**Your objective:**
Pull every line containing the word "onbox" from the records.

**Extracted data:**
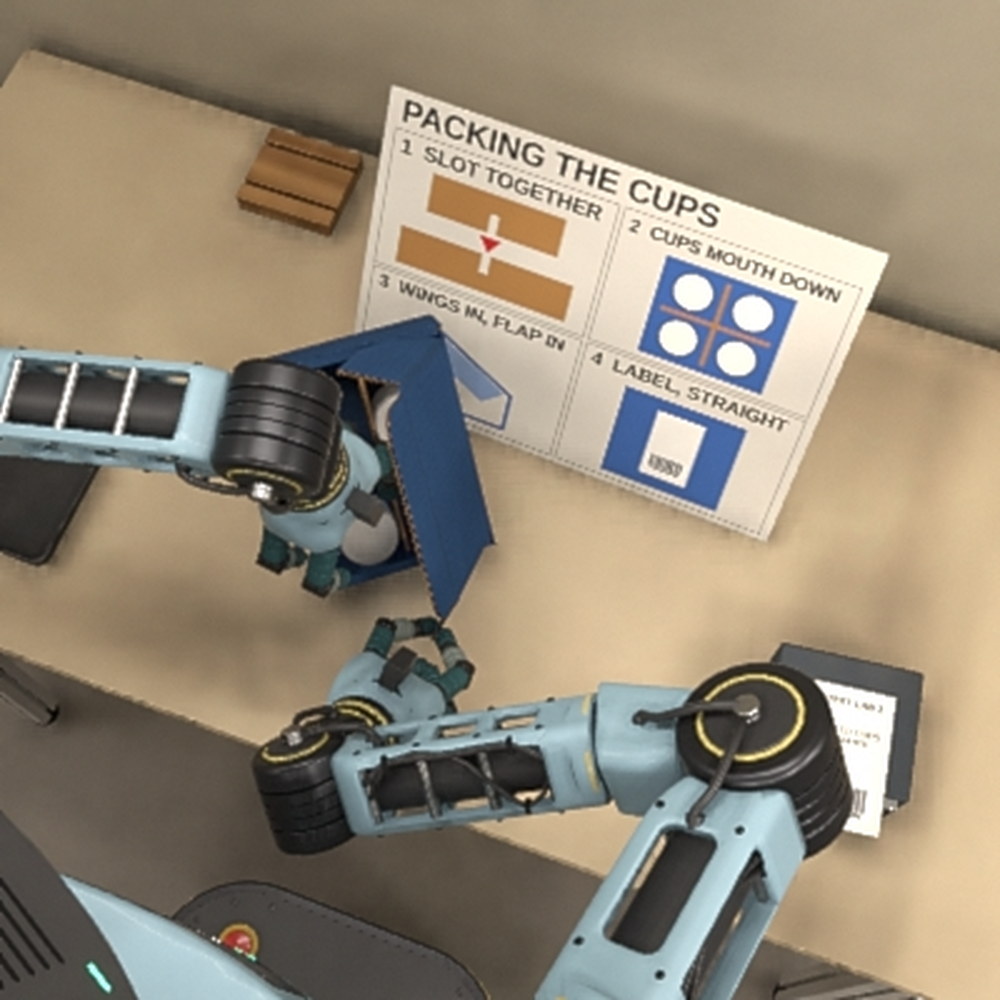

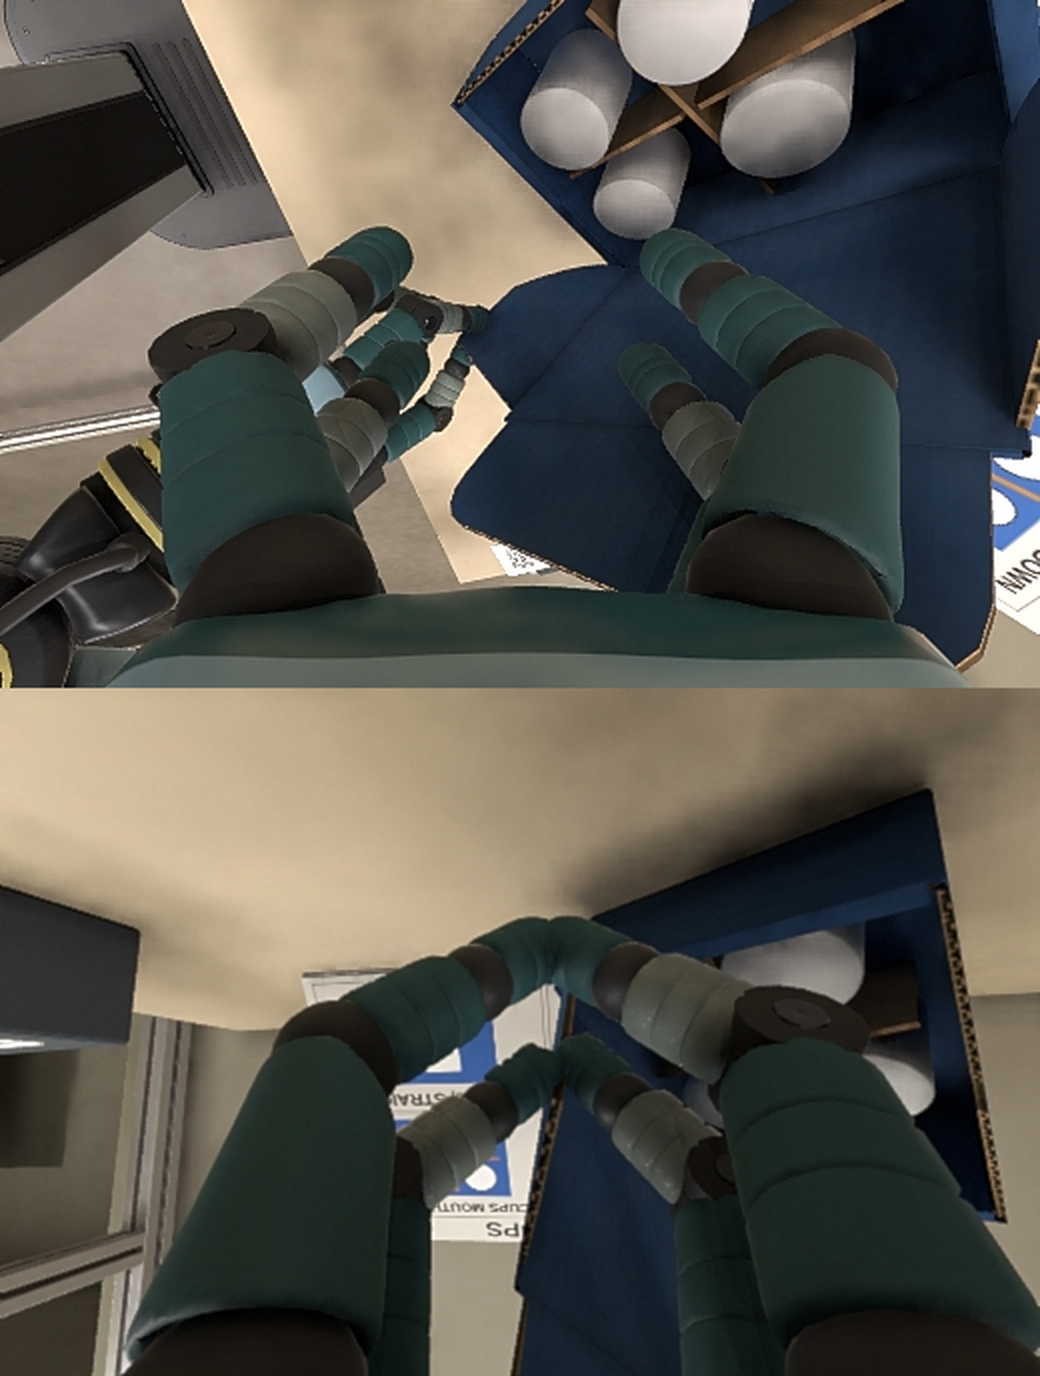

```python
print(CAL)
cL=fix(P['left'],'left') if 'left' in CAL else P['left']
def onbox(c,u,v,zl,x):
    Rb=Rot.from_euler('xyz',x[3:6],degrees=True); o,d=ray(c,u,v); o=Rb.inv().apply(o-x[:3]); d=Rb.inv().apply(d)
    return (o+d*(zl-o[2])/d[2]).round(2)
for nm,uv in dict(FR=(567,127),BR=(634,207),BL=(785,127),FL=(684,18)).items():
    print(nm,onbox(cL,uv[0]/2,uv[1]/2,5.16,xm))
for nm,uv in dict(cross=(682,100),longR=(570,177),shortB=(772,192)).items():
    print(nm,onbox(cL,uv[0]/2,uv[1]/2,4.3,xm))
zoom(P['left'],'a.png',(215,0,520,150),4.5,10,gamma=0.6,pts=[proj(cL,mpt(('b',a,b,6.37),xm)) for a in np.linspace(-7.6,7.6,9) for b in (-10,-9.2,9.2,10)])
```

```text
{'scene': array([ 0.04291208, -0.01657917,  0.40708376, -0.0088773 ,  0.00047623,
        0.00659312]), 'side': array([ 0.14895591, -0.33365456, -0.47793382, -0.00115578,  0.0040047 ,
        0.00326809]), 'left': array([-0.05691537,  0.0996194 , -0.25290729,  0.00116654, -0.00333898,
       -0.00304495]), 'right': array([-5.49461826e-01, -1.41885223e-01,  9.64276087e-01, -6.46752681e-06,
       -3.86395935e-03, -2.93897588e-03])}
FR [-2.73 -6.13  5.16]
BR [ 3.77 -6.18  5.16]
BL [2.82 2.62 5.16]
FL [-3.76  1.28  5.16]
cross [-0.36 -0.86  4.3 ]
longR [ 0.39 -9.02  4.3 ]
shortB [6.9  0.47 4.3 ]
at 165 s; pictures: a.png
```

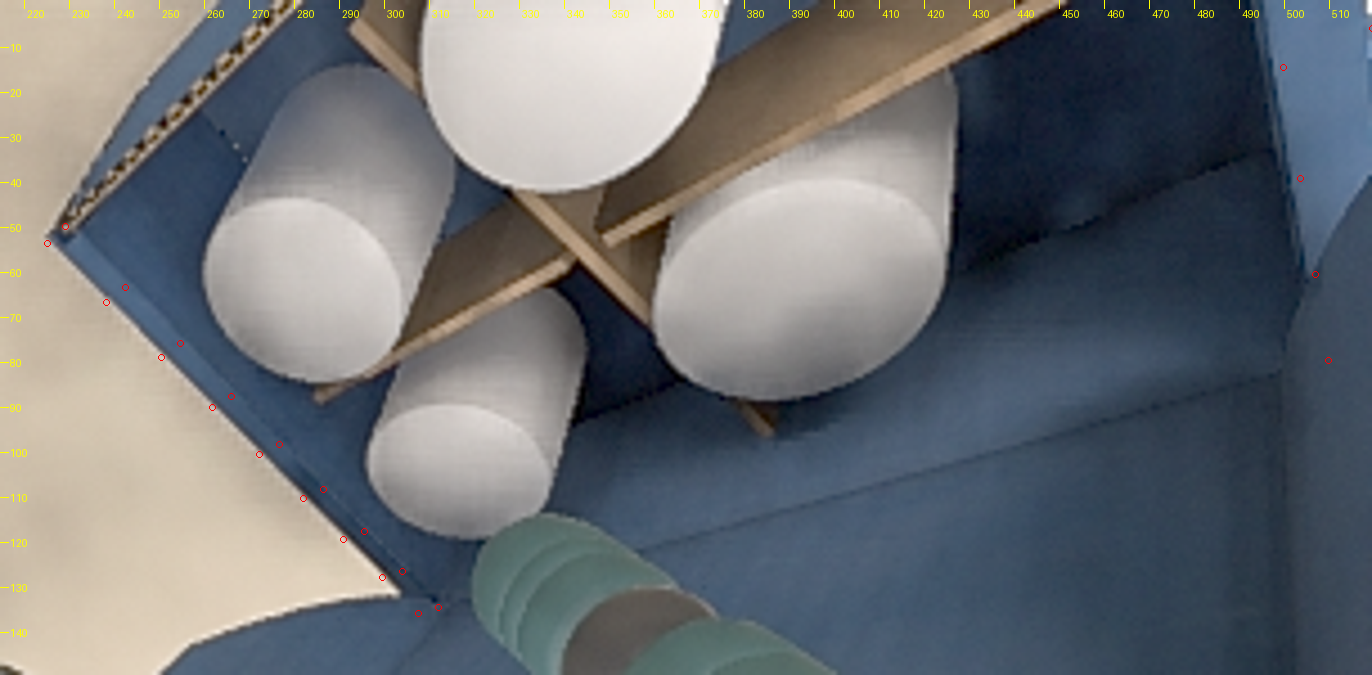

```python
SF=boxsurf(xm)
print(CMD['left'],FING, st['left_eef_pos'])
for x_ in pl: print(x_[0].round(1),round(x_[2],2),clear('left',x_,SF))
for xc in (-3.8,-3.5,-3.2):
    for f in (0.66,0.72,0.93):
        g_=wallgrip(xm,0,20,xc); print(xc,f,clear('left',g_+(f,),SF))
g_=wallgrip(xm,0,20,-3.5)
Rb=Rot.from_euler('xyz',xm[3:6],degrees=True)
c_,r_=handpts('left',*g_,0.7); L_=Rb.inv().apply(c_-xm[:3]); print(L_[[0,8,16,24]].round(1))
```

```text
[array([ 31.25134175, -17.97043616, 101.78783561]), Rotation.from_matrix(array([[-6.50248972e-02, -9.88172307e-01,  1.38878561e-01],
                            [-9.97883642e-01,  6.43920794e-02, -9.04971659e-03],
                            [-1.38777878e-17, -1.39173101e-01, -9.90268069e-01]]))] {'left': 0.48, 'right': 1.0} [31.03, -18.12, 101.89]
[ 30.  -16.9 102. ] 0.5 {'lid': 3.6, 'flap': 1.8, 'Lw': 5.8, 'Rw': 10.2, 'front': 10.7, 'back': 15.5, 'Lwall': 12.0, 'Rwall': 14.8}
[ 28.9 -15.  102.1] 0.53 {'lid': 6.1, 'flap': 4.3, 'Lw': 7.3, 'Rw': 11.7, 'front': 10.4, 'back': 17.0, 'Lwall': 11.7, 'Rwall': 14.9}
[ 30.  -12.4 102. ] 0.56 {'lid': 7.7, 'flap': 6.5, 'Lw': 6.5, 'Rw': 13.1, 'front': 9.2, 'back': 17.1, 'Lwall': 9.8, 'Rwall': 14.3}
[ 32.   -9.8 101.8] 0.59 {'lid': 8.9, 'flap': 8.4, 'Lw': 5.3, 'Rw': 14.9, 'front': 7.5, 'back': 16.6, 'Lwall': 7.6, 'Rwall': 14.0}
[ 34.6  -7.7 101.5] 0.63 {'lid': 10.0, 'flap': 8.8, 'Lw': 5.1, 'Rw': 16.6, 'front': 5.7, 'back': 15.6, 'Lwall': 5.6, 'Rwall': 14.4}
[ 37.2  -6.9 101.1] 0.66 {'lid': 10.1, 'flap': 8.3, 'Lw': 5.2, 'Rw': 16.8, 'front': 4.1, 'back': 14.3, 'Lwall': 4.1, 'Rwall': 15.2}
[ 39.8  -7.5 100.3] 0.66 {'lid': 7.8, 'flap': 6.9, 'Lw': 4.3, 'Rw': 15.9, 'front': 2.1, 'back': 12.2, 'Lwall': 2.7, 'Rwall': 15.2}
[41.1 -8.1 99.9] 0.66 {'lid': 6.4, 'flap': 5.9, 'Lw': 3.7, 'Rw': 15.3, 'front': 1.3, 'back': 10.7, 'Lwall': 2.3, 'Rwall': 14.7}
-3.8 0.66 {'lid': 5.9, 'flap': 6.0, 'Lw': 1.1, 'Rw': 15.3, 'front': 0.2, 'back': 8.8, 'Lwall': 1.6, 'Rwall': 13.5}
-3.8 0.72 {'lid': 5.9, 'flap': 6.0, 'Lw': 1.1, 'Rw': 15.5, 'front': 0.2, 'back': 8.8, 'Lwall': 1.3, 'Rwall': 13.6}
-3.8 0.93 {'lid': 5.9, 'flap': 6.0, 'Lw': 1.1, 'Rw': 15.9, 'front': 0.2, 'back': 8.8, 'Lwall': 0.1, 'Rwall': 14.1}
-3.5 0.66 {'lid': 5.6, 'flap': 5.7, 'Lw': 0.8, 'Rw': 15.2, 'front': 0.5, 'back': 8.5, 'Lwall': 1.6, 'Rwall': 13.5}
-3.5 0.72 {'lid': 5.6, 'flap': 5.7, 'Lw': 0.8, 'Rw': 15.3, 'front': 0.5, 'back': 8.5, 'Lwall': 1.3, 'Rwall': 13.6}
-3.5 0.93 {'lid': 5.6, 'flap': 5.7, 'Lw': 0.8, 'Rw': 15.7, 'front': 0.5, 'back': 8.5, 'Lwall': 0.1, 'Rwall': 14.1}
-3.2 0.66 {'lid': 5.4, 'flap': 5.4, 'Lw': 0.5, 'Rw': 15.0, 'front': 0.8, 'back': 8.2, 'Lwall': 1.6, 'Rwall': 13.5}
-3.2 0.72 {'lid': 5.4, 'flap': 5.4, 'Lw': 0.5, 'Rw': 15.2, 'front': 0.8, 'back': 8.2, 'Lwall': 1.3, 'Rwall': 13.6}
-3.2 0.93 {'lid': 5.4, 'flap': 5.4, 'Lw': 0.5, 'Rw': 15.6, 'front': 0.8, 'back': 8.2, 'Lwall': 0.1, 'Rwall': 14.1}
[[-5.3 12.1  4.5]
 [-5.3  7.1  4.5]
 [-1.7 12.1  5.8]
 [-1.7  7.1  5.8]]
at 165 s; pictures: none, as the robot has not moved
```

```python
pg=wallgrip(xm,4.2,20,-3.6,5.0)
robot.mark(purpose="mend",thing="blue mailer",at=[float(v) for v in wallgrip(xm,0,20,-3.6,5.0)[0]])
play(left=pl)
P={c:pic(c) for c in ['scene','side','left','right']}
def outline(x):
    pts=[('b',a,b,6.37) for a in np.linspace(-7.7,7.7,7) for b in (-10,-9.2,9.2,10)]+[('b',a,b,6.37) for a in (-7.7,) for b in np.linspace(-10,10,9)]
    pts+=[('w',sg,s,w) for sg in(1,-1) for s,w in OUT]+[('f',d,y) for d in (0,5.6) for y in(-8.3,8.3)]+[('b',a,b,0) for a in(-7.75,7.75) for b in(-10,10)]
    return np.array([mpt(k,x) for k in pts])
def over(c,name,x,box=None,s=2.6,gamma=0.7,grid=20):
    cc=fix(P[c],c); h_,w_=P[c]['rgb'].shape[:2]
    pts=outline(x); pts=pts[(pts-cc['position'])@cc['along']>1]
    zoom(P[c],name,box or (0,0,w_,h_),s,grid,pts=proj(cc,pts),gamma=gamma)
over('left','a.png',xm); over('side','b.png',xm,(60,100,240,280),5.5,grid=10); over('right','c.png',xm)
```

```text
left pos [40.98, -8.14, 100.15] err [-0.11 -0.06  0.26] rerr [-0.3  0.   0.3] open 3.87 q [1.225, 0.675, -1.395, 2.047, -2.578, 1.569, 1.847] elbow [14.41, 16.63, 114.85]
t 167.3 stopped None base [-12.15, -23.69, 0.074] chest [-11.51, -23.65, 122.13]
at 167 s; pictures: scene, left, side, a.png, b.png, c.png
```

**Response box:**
def onbox(c,u,v,zl,x):
    print(nm,onbox(cL,uv[0]/2,uv[1]/2,5.16,xm))
    print(nm,onbox(cL,uv[0]/2,uv[1]/2,4.3,xm))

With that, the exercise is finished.